However, even as caseloads continue to climb, along with stress levels, I rarely hear colleagues complain about the time they spend with clients (except to say that they don't always have enough time for each client!). However, I do hear (lots of) complaints about all the other tasks that don't involve direct service - in other words, the busy work.
And there is a lot of busy work. Most of it involves documentation. In fact, just about every social work joke I've heard makes some mention of paperwork. Other kinds of busy work involve meetings, insurance red tape, and phone calls (especially the amount of time on hold, or wading through automated response systems before you get to talk to a real person).
When it comes to documentation, I'll be the first to say that good records are important. Keeping records is necessary because it helps to ensure a high quality of care (if you have to record it, you're more likely to do it), while protecting professionals from liability (provided they are doing what they're supposed to do). It's also useful to maintain continuity in treatment, remember details, and update other providers regarding treatment that has been provided.

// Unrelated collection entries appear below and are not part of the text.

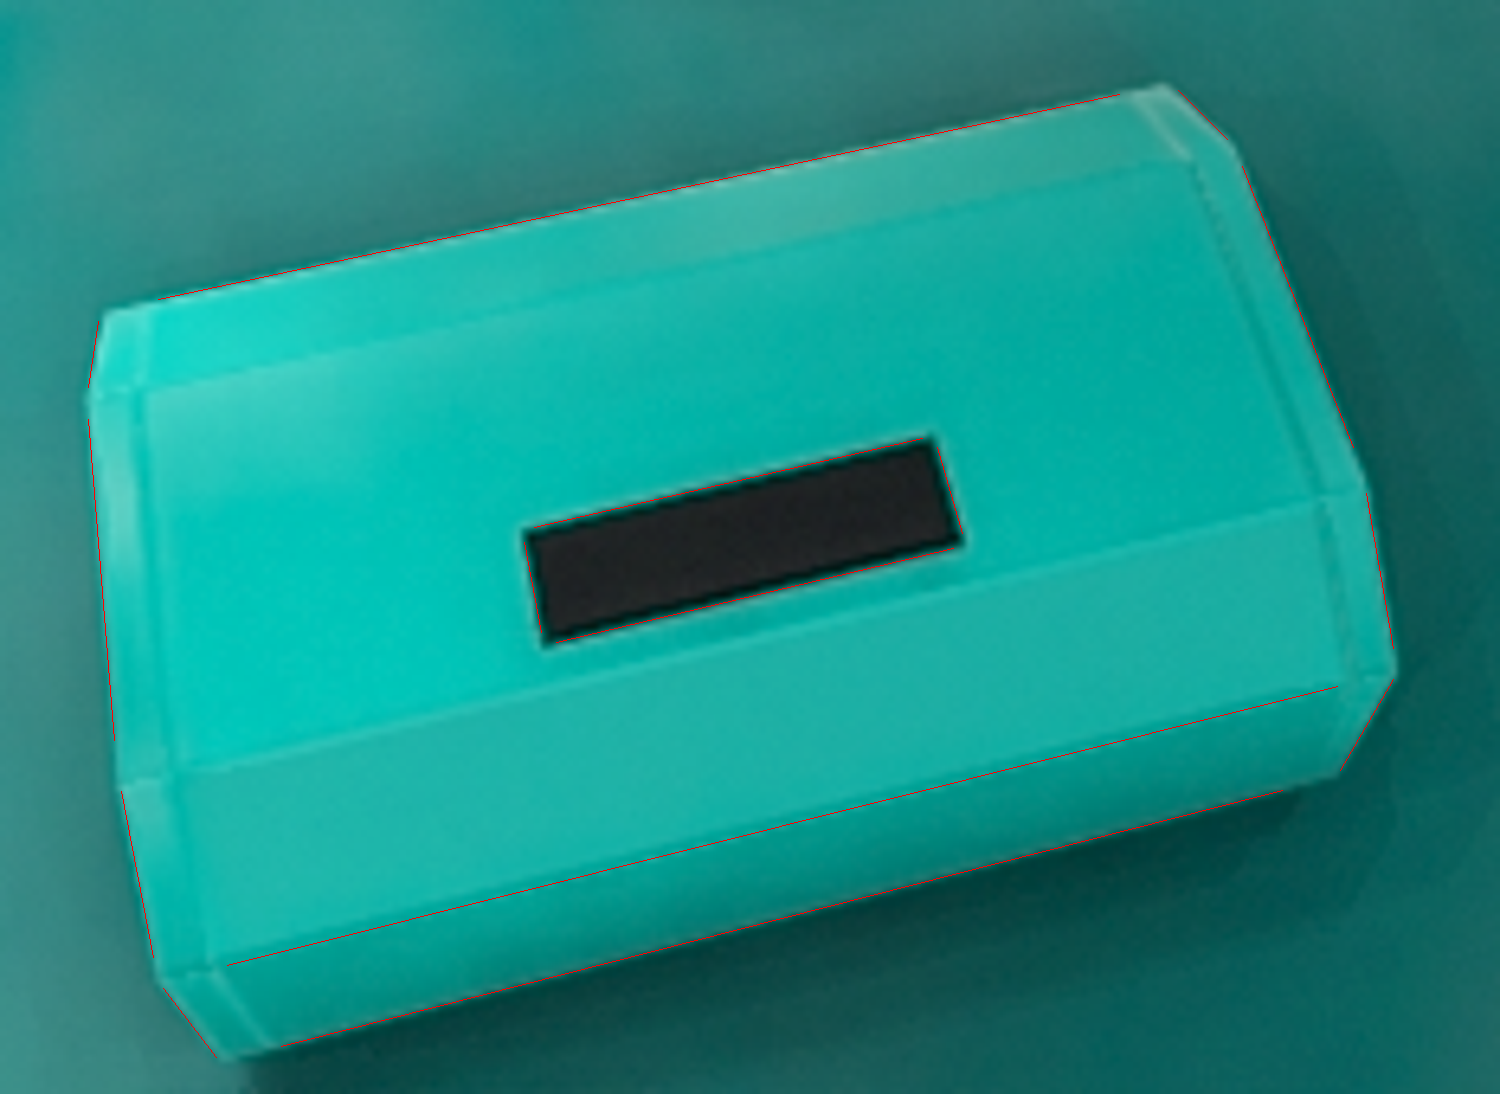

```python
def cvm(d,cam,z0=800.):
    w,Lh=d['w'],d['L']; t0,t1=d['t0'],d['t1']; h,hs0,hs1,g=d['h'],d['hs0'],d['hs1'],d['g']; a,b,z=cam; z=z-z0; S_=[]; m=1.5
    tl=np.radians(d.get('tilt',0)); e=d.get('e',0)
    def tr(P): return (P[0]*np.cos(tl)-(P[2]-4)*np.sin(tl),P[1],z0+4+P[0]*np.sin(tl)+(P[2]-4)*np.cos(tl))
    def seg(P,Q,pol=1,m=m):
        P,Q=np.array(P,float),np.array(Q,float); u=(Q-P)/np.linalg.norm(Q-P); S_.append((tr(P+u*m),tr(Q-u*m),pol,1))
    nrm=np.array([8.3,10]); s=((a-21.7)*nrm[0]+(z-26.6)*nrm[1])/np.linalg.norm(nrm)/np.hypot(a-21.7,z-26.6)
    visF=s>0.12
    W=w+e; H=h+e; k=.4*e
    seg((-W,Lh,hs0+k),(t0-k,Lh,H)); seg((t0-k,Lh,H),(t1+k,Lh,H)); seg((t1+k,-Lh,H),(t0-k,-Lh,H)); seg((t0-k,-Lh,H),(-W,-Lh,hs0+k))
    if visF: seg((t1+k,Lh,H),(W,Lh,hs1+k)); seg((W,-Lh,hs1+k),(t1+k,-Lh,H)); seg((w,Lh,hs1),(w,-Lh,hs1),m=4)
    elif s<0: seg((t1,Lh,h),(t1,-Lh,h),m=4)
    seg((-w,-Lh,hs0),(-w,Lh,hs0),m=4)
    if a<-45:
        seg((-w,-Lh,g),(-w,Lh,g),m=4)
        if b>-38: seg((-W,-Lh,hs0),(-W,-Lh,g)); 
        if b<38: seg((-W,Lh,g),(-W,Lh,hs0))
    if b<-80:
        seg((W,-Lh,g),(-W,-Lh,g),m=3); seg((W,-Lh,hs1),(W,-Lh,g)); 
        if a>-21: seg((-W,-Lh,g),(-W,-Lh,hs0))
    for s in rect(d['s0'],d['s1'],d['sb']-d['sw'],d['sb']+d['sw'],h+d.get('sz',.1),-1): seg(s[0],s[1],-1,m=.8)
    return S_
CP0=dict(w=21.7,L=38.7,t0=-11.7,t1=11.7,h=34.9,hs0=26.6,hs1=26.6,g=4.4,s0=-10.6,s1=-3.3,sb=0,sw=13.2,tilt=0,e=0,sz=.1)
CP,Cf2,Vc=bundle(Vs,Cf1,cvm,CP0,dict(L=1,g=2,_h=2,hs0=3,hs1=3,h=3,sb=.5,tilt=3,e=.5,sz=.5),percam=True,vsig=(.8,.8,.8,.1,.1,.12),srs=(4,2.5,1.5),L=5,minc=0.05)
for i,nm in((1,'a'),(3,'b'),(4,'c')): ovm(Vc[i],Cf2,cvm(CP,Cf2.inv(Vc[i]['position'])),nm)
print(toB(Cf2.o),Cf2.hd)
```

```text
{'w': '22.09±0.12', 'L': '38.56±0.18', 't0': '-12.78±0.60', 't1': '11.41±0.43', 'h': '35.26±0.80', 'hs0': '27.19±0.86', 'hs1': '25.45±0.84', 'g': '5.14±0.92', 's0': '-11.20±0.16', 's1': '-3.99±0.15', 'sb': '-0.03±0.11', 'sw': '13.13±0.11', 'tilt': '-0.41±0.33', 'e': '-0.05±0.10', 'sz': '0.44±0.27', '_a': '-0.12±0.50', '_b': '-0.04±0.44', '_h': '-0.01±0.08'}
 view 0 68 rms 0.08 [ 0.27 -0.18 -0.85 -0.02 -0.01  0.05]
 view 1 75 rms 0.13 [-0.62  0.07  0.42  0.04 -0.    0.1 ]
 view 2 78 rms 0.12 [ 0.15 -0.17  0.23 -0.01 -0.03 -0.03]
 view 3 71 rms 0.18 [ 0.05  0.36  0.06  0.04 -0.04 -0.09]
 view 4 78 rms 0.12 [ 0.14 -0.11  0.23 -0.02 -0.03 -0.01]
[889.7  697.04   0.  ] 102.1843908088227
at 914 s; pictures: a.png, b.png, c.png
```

However, all of these potential benefits of documentation are diminished as the volume and redundancy of paperwork grows. Basically, the more there is, the harder it is to find the useful parts, and the lower the overall quality tends to be (because it is more rushed).
I had hoped that the trend toward electronic medical records would streamline documentation and minimize the volume and redundancy. However, thus far, I have not experienced that to be the case. Part of the reason may be that I live and practice in Massachusetts. Why, you ask? Because of the Massachusetts Standardized Document Project. Basically, a committee created a full set of mental health documentation (assessments, treatment plans, progress notes, etc.), which agencies have been encouraged to adopt. I believe the goals were twofold: to standardize forms so that, when someone's records are shared with a different agency, the receiving clinicians can make sense of them; and to ensure that documentation meets the standards established by the government and third-party payors.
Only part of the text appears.